‘Waiting’ Jackets drop third straight

It was bound to happen.

Call it a good team going cold. Call it a bad team overachieving. Call it the law of averages.

At the begining of the season, who would have predicted the Columbus Blue Jackets would be the final team in the NHL to lose two games in a row? Is it unfathomable that they could lose three?

Of course not, nor should the white flag be raised on the season because of Wednesday night’s 4-3 shootout loss to the Nashville Predators. A season cannot be lost because of one, two or three defeats. It’s about how a team responds to a losses.

Heading into the midweek match-up with their Music City rivals, the Blue Jackets and their fanbase had to come to grips with a staunch reality: they’re no Detroit. The Red Wings are the class of the entire league. They have been for the past 15 years. And the Union Blue skated with the best at times last Friday and Sunday, only to see the Red Wings shift up a gear when they needed to take both games.

There was no shame in either of those losses, although head coach Scott Arniel and his staff have taken it upon themselves to eliminate the mentality of moral victories in the CBJ locker room. It was how they responded against the Predators — in the third straight game against a divisional foe — that was concerning.

The Blue Jackets were unable to capitalize on a plethora of scoring chances early in the first, while the Predators needed only one good opportunity to take the lead. The Blue Jackets fought back to tie the game not once but twice, and even took the lead midway through the third, only relinquish it less than two minutes later.

The Blue Jackets pushed for the win in overtime. The Predators hunkered down for a shootout. Once the five minutes of 4-on-4 were over, it seemed a foregone conclusion that the two points were lost.

“I’m never really satisfied with not winning a hockey game. I don’t care about how it went — if it went 65 minutes, or a shootout, whatever,” Arniel said. “I’m more upset about giving up that third goal. We’ve been pretty good this year when we’ve gotten leads late in games of clamping it down. That one shouldn’t have happened.”

That goal shouldn’t have mattered. The Blue Jackets had chance after chance to claim the win in 60 minutes, but seemed to be in a reactive mode after being unable to capitalize in the opening stanza.

“I think we were waiting,” defenseman Kris Russell said. “We had a team with fresh legs — they played last night. I thought we had more opportunities to put them away but they kept coming back.”

Columbus got a pair of goals from Antoine Vermette, who is quietly starting to produce on the scoresheet at the pace the organization expected. He has four goals and seven points in his last four games after being held without a point 10 of 12 prior games. RJ Umberger added a pair of helpers to take sole possession of the of the franchise record of consecutive games with a point. He has now registered a point in 10 straight game, eclipsing the nine-game mark held by Rick Nash (twice) and Andrew Cassels.

Russell also scored his long-awaited first goal of the season, a slap shot from the high slot seconds after a power play had expired.
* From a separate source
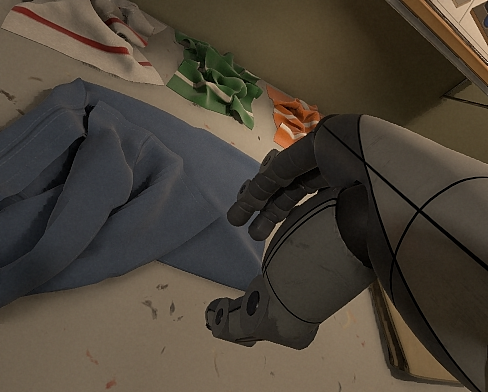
The game itself was the Caroline, Alberta native’s tour de force on the young season, as he finally appeared unshackled from an early season knee injury. He skated the puck regularly, pinched liberally and even threw the body around.

“(Russell) has been frustrated with himself and he’s wanted the offensive side to come,” Arniel said. “I hope he gains tons of confidence from (the game) because he was outstanding.”

But it came down to burying chances, and that’s precisely what Nashville did when they needed. Arniel said his team only gave up five scoring chances through two periods. The Predators put two of them in the net. The Blue Jackets had a half dozen prime scoring chances in the first 15 minutes.

“I think overall our first period was pretty good. I don’t think the score was representative,” Vermette said. “Tonight we could’ve had a better fate.”

The third period mirrored the first, with the Jackets getting the majority of quality chances, but this time around they got a pair of goals to show for it and take the lead. They held it for 97 seconds and the Predators were able to sap any momentum with Kevin Klein’s goal. Klein kept the puck in the zone after a half-hearted clearing attempt from recently-returned Ethan Moreau and stepped into a heavy slap shot, which goaltender Steve Mason likely never saw.

“Mason made some big stops for us,” Russell said. “I think this is one we have to bury down.”

Mason played well enough in net to win — he could hardly be faulted for any of the Predators’ goals. In all three cases, the defense appeared to lapse, whether they were puck-chasing on Colin Wilson’s or Sergei Kostitsyn’s; or failing to clear the puck out of the zone on Klein’s.

As for the shootout… well that’s never exactly been his strong suite (as his 7-13 record supports). Steve Sullivan abused him and the Jackets’ attempts left much to be desired.

Most coaches and players will tell you a shootout is a crapshoot, that they still earned a point. But it’s not about the one point won in Wednesday’s loss, it’s two points against Buffalo on Friday.

The Blue Jackets have yet to truly face adversity under Arniel. They’re starting to get a taste of it now.